Another small trick is to also use a FET to switch the battery voltage to an ADC. The ADC on the ESP32 needs a lower voltage, so has a potential divider. The problem is a potential divider uses a small amount of current all the time - so again, this is switched on using a FET. I don't know if that is really necessary, but every uA helps. This should, hopefully, allow me to confirm battery levels whenever I need.

One small issue, which I have yet to quite get to the bottom of, is waking from deep sleep. The ESP32 IDF seems to suggest it is possible to make any RTC GPIO cause a wake on a state change. This is ideal for any buttons (I have two on that board design). However, that did not seem to work.
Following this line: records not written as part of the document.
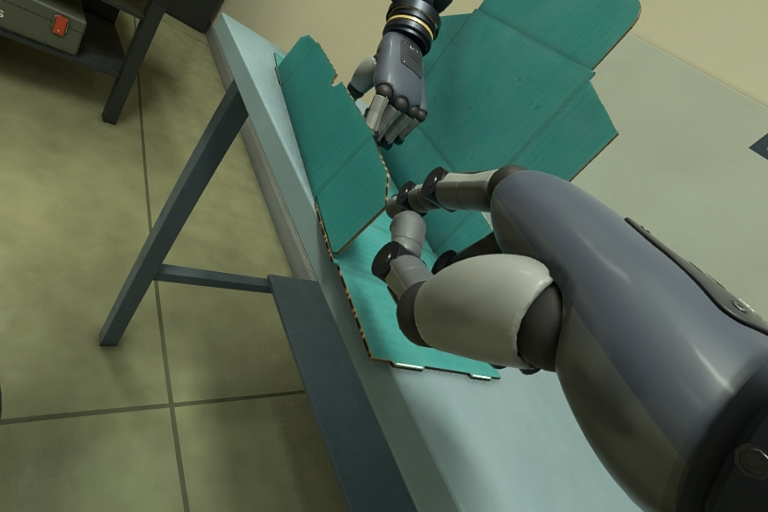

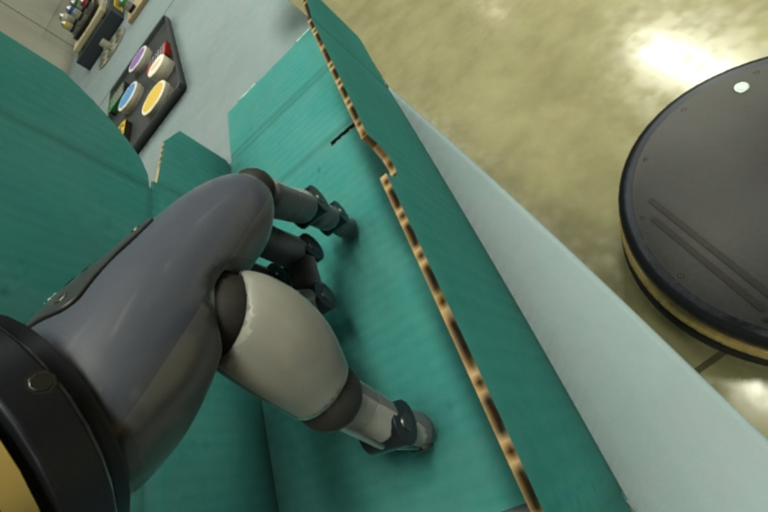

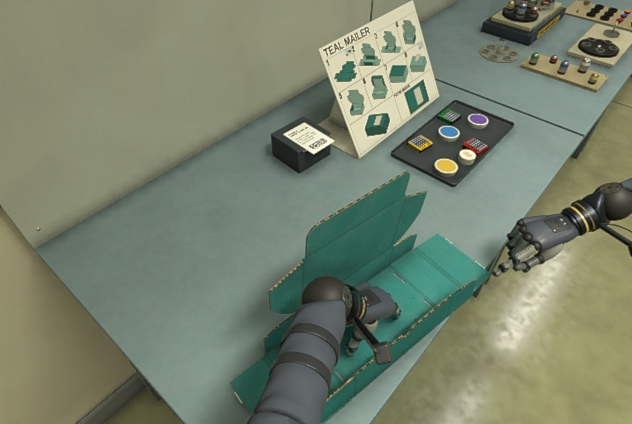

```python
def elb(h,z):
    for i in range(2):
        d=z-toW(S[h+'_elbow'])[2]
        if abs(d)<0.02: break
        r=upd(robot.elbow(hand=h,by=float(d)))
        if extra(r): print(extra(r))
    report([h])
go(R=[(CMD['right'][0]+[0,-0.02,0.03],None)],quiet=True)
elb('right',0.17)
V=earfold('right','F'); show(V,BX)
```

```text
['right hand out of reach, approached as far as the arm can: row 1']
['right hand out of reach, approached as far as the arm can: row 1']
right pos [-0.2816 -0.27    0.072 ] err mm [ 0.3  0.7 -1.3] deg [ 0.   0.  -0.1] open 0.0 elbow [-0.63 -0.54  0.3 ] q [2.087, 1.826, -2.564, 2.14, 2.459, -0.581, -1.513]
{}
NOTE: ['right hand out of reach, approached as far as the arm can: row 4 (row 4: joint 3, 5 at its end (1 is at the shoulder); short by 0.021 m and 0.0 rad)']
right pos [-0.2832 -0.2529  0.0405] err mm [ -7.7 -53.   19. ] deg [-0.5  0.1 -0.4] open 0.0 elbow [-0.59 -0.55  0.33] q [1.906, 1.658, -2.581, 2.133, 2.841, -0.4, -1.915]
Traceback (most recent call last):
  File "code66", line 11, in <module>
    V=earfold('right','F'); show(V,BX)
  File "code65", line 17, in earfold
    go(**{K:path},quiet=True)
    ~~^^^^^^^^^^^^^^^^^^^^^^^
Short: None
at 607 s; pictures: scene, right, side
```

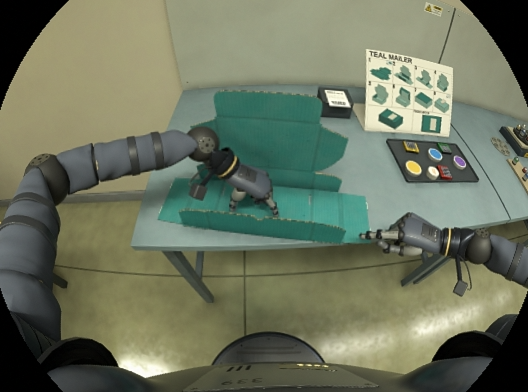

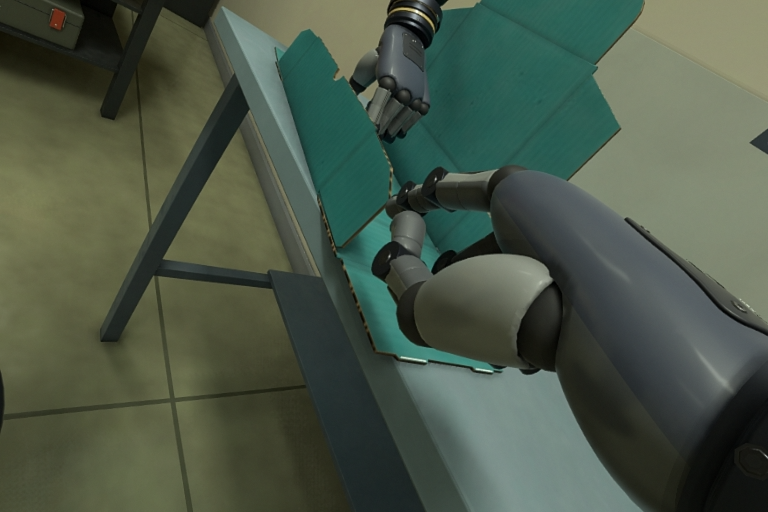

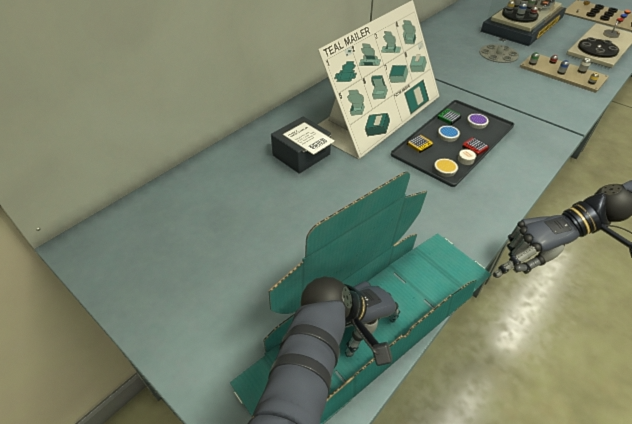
I'll experiment more. There is, however, a separate way to do this, which is you can have a set of RTC GPIOs and wake on "any high" or "all low". For more than one button (I added two for the hell of it), this only really works if you have the idle state of the button low, not high. I had, as is common, had these buttons switched to GND with a pull up. I had to change the design not be reversed to allow wake on either button being pressed (at least until I get the "change of state" logic working).

I had fun finding a suitable upright USB-C connector, and I have juggled the various connector positions a bit since this original design.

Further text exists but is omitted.